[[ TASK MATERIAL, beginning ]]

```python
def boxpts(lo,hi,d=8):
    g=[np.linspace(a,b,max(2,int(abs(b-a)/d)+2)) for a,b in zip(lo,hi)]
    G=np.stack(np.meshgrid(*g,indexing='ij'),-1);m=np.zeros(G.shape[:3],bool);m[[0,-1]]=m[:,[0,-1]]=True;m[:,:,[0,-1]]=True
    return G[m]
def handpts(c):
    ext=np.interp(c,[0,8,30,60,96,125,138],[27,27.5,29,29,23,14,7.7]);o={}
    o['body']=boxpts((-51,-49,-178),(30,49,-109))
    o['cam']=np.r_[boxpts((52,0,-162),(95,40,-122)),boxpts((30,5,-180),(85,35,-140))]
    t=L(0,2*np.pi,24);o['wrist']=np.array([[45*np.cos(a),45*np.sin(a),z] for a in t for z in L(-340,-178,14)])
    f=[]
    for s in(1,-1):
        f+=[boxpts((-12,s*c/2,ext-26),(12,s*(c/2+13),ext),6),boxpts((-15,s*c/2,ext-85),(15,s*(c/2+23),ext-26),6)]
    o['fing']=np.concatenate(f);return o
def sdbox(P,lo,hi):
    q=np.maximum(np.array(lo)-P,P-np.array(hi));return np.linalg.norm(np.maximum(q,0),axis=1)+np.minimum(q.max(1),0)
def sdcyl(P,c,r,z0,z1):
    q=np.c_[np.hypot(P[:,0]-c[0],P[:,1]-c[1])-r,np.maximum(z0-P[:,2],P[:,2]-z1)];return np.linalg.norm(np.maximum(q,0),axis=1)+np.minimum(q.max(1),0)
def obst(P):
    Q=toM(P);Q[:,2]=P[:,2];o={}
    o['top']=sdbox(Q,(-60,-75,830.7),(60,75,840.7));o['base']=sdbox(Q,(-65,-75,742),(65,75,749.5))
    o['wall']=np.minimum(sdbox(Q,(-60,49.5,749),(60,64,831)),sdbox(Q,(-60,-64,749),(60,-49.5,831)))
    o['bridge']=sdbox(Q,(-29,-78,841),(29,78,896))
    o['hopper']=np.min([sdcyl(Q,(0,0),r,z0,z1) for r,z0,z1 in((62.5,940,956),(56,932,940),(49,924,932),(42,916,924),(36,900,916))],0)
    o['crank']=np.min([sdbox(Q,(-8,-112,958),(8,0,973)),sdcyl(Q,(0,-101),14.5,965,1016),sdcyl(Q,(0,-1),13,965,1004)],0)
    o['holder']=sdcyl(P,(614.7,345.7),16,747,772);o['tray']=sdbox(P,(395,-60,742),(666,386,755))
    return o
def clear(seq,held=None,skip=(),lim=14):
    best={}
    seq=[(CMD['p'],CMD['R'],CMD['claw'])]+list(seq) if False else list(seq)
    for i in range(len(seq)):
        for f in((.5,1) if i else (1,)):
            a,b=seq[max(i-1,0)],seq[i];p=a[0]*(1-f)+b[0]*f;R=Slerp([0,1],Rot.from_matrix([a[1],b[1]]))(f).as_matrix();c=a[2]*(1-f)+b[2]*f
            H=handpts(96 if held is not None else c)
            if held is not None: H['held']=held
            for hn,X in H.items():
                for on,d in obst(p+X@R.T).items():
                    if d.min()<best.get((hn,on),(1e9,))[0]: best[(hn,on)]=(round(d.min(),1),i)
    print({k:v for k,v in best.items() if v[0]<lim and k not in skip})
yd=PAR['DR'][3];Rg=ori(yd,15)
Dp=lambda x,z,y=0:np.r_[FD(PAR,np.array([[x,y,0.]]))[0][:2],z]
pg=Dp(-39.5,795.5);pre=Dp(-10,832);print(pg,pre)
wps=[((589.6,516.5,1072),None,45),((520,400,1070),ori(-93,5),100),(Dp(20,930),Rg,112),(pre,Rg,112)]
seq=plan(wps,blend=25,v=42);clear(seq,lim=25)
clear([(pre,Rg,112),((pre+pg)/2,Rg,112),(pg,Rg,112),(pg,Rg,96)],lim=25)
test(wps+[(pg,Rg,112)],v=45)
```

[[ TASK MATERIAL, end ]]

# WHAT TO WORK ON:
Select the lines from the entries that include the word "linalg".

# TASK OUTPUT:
    q=np.maximum(np.array(lo)-P,P-np.array(hi));return np.linalg.norm(np.maximum(q,0),axis=1)+np.minimum(q.max(1),0)
    q=np.c_[np.hypot(P[:,0]-c[0],P[:,1]-c[1])-r,np.maximum(z0-P[:,2],P[:,2]-z1)];return np.linalg.norm(np.maximum(q,0),axis=1)+np.minimum(q.max(1),0)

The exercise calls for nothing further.